In winter, comparisons of source factor and component associations with cardiac end points were somewhat internally consistent, although less so for rMSSD than for HR. Only four elements, along with EC, were associated with increased rMSSD: Ba, Zn, As, and Rb. The combined motor vehicle and iron/steel factor was loaded with Rb, Al, Cr, Mn, Zn, and Ba. Therefore, three of six elements showed internal consistency. EC was also significantly associated with increased rMSSD, strengthening our confidence in the association. Of the nine elements highly loaded on the coal/secondary sulfate factor (Rb, Cd, Sb, Pb, S, V, Zn, As, Se), which was significantly associated with rMSSD, only three were associated with rMSSD in univariate models (Rb, Zn, As). Several of these elements (e.g., S and Se) that are commonly regarded as tracers of coal combustion were not associated with rMSSD. Based on these findings, we did not observe a clear and robust association between a source factor and rMSSD, although the association was stronger for the motor vehicle and iron/steel factor and its constituents than for the coal/secondary sulfate factor.
These findings, taken together, suggest the need for caution when interpreting the results of factor analyses when applied to health data sets. Both individual constituent relationships and source factor analyses should be considered; source factor analyses in isolation may not present a complete picture. To our knowledge, only one other toxicological study (Chen et al. 2010) and one epidemiological study (Sarnat et al. 2008) have compared the two types of analyses. Chen et al. (2010) concluded that component-specific analyses provide insights beyond those attainable considering only source factors; Sarnat et al. (2008) observed generally similar findings, but their analyses were not entirely comparable to ours because of the use of tracers (we considered all elements in univariate models).
Several other toxicological studies have evaluated HRV in conjunction with PM components and/or source factors, although none with the high time resolution reported in this study.

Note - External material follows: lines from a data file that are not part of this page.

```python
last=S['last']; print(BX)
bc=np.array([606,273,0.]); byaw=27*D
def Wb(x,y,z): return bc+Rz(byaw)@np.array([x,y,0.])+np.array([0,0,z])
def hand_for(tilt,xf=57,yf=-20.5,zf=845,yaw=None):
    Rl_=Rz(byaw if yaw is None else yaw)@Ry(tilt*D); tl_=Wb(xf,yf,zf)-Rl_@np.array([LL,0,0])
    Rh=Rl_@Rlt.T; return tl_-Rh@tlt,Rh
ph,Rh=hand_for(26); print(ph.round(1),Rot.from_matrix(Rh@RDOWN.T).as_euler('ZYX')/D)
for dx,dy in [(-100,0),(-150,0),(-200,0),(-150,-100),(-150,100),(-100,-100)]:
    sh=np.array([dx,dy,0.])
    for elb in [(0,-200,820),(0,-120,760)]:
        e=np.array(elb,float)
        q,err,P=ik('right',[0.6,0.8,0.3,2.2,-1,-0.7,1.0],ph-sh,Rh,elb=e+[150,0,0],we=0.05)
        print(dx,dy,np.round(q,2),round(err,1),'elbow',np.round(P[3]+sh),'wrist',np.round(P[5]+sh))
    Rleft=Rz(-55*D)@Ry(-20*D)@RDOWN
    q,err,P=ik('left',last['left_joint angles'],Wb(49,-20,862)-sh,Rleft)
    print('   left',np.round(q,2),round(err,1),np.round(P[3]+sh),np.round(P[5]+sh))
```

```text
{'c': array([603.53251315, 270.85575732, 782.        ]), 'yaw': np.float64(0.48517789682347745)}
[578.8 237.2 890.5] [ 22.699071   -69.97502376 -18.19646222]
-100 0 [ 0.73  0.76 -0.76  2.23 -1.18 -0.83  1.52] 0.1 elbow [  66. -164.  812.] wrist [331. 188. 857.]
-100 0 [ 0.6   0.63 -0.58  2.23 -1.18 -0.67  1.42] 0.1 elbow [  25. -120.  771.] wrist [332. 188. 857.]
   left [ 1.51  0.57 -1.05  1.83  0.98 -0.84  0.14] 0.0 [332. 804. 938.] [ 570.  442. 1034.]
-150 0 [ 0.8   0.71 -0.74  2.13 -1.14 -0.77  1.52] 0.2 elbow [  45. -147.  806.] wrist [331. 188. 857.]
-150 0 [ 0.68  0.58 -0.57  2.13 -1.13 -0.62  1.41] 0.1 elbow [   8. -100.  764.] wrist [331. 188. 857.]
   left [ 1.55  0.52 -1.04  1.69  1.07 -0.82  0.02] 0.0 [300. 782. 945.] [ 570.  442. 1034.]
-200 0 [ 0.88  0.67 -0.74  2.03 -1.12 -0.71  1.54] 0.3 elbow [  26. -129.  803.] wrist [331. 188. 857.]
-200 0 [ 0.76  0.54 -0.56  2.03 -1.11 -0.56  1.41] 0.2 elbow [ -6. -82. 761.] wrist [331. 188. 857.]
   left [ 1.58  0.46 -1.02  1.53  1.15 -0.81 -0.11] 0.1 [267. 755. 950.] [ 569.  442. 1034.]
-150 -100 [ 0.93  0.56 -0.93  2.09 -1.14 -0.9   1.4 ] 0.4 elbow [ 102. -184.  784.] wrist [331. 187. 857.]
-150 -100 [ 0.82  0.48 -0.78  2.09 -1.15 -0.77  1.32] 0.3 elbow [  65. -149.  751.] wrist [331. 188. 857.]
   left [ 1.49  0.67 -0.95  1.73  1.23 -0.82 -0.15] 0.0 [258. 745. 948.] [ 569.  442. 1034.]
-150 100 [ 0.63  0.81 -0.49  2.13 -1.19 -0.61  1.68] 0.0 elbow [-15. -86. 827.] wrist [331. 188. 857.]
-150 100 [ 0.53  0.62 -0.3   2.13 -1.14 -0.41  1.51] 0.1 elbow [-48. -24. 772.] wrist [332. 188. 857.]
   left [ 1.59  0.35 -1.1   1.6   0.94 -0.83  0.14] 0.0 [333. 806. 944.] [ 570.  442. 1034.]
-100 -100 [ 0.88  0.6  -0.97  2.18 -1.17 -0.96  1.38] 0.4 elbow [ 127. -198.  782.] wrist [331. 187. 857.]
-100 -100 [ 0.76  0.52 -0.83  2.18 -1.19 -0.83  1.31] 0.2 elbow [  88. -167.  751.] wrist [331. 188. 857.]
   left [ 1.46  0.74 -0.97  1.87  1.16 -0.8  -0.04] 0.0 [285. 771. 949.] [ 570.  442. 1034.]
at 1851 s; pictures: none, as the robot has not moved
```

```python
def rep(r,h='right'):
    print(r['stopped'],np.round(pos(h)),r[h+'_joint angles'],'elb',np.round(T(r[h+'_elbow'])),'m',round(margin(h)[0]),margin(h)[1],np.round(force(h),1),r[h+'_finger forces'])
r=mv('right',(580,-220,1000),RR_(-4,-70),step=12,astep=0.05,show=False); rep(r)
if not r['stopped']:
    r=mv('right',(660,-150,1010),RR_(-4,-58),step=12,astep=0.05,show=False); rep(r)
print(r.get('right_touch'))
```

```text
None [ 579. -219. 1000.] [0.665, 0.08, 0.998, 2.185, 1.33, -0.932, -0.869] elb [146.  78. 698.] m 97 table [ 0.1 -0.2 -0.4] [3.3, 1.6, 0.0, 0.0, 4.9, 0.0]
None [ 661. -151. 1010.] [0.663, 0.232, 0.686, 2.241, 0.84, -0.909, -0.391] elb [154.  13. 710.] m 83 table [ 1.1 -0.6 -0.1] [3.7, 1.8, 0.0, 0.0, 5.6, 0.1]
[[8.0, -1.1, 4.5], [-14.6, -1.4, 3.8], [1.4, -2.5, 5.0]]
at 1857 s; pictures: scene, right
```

In Tuxedo, New York, Lippmann et al. (2005) found significant associations between resuspended soil, secondary sulfate, and residual oil factors and HRV parameters. Other work at the same location (Lippmann et al. 2006) suggested a significant effect of nickel (Ni) on HRV in ApoE−/− mice. We did not observe an association between HR and HRV parameters and Ni, and concentrations were relatively comparable; however, the New York exposures were much longer than our study. In our summer exposures, average Ni was 53 ng/m3, with a peak of 211 ng/m3 on 1 day, whereas in the New York study the mean Ni concentration was 43 ng/m3, with Ni peaks of about 175 ng/m3 on 14 days. Those 14 days had unusually low PM mass and V, a pattern that was opposite from what we observed on the high-Ni day (high V and high PM mass). In the winter season in Detroit, Ni was very low, with > 60% of the values below our assay limit of detection.

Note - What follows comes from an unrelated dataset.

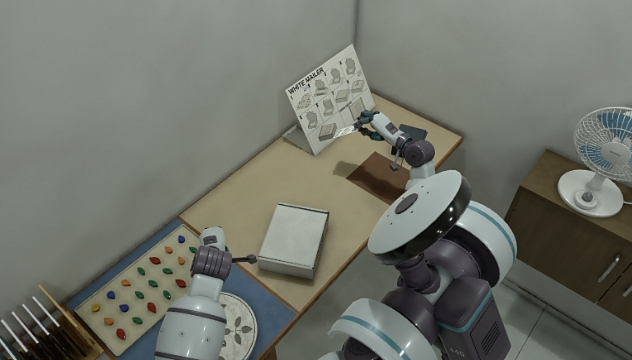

Our large data set, consisting of 208 exposure and outcome values per animal, covers only the exposure period at present. It would be of great interest to analyze nighttime, nonexposure data as well, and we plan to conduct such a secondary analysis. Other investigators have observed significant responses during nighttime hours (Chen and Hwang 2005; Lippmann et al. 2005).

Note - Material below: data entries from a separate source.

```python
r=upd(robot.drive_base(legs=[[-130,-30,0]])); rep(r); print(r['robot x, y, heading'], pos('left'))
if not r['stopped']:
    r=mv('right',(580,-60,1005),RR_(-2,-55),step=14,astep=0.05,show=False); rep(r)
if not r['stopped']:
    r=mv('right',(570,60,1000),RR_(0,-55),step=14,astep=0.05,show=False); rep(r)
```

Our results suggest that multiple PM components play a role in acute cardiac responses in rats exposed to Detroit CAPs. Our findings also illustrate the need to consider, in a holistic manner, both component-based and source-factor–based analyses when interpreting data. Taken together, these two approaches can yield valuable information regarding the relative toxicities of different constituents. The work reported here describes a novel and powerful tool to link highly time-resolved exposure data with health outcomes, thus providing a significant improvement in our ability to identify the sources and biological effects of specific PM components.

Article Notes

Supplemental Material is available online (doi:10.1289/ehp.1002831 via http://dx.doi.org/).
We thank E. Snedeker of Maybury Elementary School for her support at the study location in Detroit.
This study was supported by the Electric Power Research Institute (EP-P15909/C7932) and the U.S. Department of Energy’s National Energy Technology Laboratory (DOE-NETL; DE-FC26-03NT42303).
Any opinions, findings, conclusions, or recommendations expressed herein are those of the authors and do not necessarily reflect the views of DOE-NETL.
A.C.R. is employed by the Electric Power Research Institute (EPRI), which is primarily supported by the electric industry in the United States and abroad. EPRI is an independent nonprofit 501(c)(3) organization that funds external research at a number of universities and institutes worldwide. The other authors declare they have no actual or potential competing financial interests.

References

Batalha JR, Saldiva PH, Clarke RW, Coull BA, Stearns RC, Lawrence Jet al. 2002. Concentrated ambient air particles induce vasoconstriction of small pulmonary arteries in rats. Environ Health Perspect 110:1191-1197 https://pubmed.ncbi.nlm.nih.gov/12460797/.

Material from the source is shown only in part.